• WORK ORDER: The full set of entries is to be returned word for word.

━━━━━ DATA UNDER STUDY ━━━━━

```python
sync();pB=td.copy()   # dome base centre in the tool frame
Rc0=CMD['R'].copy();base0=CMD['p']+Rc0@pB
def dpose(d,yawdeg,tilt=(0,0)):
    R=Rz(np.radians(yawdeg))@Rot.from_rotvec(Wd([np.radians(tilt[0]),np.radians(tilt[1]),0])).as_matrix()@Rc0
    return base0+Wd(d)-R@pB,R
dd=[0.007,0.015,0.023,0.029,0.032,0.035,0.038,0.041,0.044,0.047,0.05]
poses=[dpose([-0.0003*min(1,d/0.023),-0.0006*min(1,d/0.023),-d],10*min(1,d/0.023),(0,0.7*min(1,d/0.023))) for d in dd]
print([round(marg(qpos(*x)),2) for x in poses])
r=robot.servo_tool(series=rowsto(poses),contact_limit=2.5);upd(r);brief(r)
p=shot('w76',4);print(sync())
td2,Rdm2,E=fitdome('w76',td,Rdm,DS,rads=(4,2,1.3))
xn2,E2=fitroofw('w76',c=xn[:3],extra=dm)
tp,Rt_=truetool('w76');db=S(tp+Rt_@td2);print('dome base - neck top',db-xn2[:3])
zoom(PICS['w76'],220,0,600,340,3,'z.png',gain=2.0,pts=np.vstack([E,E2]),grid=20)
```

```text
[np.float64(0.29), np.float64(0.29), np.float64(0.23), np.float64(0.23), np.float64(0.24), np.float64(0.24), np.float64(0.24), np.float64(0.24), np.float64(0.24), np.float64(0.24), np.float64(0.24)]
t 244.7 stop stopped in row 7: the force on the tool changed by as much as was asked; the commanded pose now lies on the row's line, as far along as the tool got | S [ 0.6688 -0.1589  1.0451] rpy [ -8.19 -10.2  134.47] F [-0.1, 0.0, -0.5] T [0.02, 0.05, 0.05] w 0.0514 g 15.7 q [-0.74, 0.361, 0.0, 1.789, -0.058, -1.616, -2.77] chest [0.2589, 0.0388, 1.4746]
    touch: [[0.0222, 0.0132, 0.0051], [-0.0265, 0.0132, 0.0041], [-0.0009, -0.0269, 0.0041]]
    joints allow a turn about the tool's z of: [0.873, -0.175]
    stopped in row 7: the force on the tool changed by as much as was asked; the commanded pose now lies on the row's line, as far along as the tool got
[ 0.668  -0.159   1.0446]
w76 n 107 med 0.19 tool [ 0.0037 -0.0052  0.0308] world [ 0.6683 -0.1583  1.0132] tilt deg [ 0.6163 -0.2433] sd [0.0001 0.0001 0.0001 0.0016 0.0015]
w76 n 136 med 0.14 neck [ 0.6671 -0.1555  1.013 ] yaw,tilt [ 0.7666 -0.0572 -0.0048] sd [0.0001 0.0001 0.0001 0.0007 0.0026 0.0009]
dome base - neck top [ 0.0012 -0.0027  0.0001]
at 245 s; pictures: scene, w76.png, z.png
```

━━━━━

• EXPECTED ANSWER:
```python
sync();pB=td.copy()   # dome base centre in the tool frame
Rc0=CMD['R'].copy();base0=CMD['p']+Rc0@pB
def dpose(d,yawdeg,tilt=(0,0)):
    R=Rz(np.radians(yawdeg))@Rot.from_rotvec(Wd([np.radians(tilt[0]),np.radians(tilt[1]),0])).as_matrix()@Rc0
    return base0+Wd(d)-R@pB,R
dd=[0.007,0.015,0.023,0.029,0.032,0.035,0.038,0.041,0.044,0.047,0.05]
poses=[dpose([-0.0003*min(1,d/0.023),-0.0006*min(1,d/0.023),-d],10*min(1,d/0.023),(0,0.7*min(1,d/0.023))) for d in dd]
print([round(marg(qpos(*x)),2) for x in poses])
r=robot.servo_tool(series=rowsto(poses),contact_limit=2.5);upd(r);brief(r)
p=shot('w76',4);print(sync())
td2,Rdm2,E=fitdome('w76',td,Rdm,DS,rads=(4,2,1.3))
xn2,E2=fitroofw('w76',c=xn[:3],extra=dm)
tp,Rt_=truetool('w76');db=S(tp+Rt_@td2);print('dome base - neck top',db-xn2[:3])
zoom(PICS['w76'],220,0,600,340,3,'z.png',gain=2.0,pts=np.vstack([E,E2]),grid=20)
```

```text
[np.float64(0.29), np.float64(0.29), np.float64(0.23), np.float64(0.23), np.float64(0.24), np.float64(0.24), np.float64(0.24), np.float64(0.24), np.float64(0.24), np.float64(0.24), np.float64(0.24)]
t 244.7 stop stopped in row 7: the force on the tool changed by as much as was asked; the commanded pose now lies on the row's line, as far along as the tool got | S [ 0.6688 -0.1589  1.0451] rpy [ -8.19 -10.2  134.47] F [-0.1, 0.0, -0.5] T [0.02, 0.05, 0.05] w 0.0514 g 15.7 q [-0.74, 0.361, 0.0, 1.789, -0.058, -1.616, -2.77] chest [0.2589, 0.0388, 1.4746]
    touch: [[0.0222, 0.0132, 0.0051], [-0.0265, 0.0132, 0.0041], [-0.0009, -0.0269, 0.0041]]
    joints allow a turn about the tool's z of: [0.873, -0.175]
    stopped in row 7: the force on the tool changed by as much as was asked; the commanded pose now lies on the row's line, as far along as the tool got
[ 0.668  -0.159   1.0446]
w76 n 107 med 0.19 tool [ 0.0037 -0.0052  0.0308] world [ 0.6683 -0.1583  1.0132] tilt deg [ 0.6163 -0.2433] sd [0.0001 0.0001 0.0001 0.0016 0.0015]
w76 n 136 med 0.14 neck [ 0.6671 -0.1555  1.013 ] yaw,tilt [ 0.7666 -0.0572 -0.0048] sd [0.0001 0.0001 0.0001 0.0007 0.0026 0.0009]
dome base - neck top [ 0.0012 -0.0027  0.0001]
at 245 s; pictures: scene, w76.png, z.png
```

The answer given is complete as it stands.